South Africa's greatest migration

"When I pay for a view, I expect something more interesting than that" snapped the cantankerous hotel guest, unhappy with the view from her hotel room in the BBC's comedy Fawlty Towers. Basil, the hotel manager, gesticulated towards the window "well that is Torquay madam". She haughtily responded "Well it's not good enough". "May I ask what you were expecting to see out of a Torquay hotel bedroom window? Sydney Opera House perhaps, the Hanging Gardens of Babylon, herds of wildebeest sweeping majestically...." Basil retorts. Of all the natural wonders of the world to choose from, the most magnificent and ridiculous Basil could think of were migrating wildebeest. The East African wildebeest migration is one of nature's most spectacular events and perhaps the most widely covered by television documentaries. What's less well-known is that, as recently as 120 years ago, South Africa played host to a much larger migration. Had human impacts not annihilated this larger migration it's likely that one of the most popular Fawlty Towers jokes would have ended differently, instead culminating by using the even more impressive springbok migration in the punch line – "herds of springbok sweeping majestically across the Karoo."

A small herd of springbok in the Kalahari

A small herd of springbok in the Kalahari

The great springbok migration

Gert van der Merwe's personal account of the great springbok migration is told in Lawrence Green's book Karoo. Towards the end of the nineteenth century Gert's family, shepherds and a San wagon leader moved between areas providing decent grazing for their sheep and cattle. The San are the indigenous people of this part of Southern Africa and the wagon leader used his skills to find water in the dry landscape. He must have had previous experience of the great springbok migration because when only a distant dust cloud was visible he knew urgent action was needed. The wagon leader warned the others "The trek buck are on their way and we’ll be trampled to death if we stay in the river bed". 

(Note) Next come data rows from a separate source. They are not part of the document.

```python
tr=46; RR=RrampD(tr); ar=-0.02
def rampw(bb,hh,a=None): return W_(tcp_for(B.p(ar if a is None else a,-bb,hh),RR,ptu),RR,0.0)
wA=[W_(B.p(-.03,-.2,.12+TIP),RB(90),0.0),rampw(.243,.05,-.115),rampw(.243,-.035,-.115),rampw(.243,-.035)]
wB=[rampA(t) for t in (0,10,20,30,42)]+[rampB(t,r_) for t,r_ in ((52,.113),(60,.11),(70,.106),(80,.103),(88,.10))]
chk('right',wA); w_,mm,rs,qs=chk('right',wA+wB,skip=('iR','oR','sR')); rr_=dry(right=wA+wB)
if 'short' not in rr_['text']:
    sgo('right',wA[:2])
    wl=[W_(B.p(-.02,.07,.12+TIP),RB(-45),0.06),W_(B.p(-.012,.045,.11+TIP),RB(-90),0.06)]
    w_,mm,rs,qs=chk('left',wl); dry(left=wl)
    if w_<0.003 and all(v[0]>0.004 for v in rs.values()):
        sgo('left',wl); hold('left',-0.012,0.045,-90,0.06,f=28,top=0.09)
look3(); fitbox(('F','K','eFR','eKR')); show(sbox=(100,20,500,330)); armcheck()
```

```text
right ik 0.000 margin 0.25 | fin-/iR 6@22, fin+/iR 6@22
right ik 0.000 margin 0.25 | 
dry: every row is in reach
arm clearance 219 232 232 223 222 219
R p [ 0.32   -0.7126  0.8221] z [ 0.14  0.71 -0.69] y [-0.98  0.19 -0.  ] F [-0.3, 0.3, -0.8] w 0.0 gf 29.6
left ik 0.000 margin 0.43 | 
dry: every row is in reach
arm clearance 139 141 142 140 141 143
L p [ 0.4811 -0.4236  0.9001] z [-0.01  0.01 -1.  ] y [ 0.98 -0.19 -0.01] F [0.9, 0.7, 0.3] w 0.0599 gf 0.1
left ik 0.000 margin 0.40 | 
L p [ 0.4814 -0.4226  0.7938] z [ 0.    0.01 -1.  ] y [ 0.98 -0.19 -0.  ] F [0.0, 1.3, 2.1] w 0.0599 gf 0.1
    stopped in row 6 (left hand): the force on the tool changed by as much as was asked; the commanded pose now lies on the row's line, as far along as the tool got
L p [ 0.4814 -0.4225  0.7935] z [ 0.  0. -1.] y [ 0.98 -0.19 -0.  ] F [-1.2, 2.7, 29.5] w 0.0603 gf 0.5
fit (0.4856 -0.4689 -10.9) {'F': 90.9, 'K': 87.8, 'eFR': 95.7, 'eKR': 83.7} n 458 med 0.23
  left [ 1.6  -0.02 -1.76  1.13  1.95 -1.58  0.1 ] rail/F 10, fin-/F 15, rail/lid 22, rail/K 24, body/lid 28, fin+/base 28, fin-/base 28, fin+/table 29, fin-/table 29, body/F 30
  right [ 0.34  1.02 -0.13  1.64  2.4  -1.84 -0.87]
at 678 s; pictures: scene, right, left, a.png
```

The wagon leader's advice proved incisive, the party heeded it and prepared. They cut down thorn trees and constructed a barrier of piercing mini-spears from branches which they arranged around the wagon and oxen. The aim was to use the thorn rampart to divert the springbok's course. They prepared pyres of dry grass and green sticks in the hope that fire and smoke would be a further line of defence against the charging horde. 

The springbok were around three miles away when Gert heard the stampede for the first time, until then he'd only been able to see the plume of dust caused by the throng of tiny feet. Small animals were already seeking shelter with meerkat, jackal and other species instinctively seeking refuge. Gert's party lit the fires and waited as the terrifying yet spectacular sight approached. 

The front runners veered around the hill, at first avoiding the thorn and fire defences but with the springbok in such vast numbers an antelope tsunami could only be held off for so long. Soon they were colliding with the defences. The injured and those who fell were often trampled by others. When the barrier could take it no longer the springbok ran among the cattle which had little choice but to join the rampage.

Gert claims the dust cloud was so thick it became hard to breathe. His wife covered their children with blankets in a desperate attempt to prevent them from being smothered. It took around an hour for the bulk of the charge to pass. The stragglers and wounded continued to pass in smaller numbers for some time afterwards.  The dust-covered camp became the site of piles of crushed and wounded springbok, the cattle gone and vegetation under foot destroyed. Gullies in the veld were filled with dead springbok. Those hesitating at the edge had been pushed in and trampled by those behind. After two weeks of searching only half the cattle were recovered. It sounds impressive but "majestically" doesn't sound like the correct word to describe the way they swept across the plains.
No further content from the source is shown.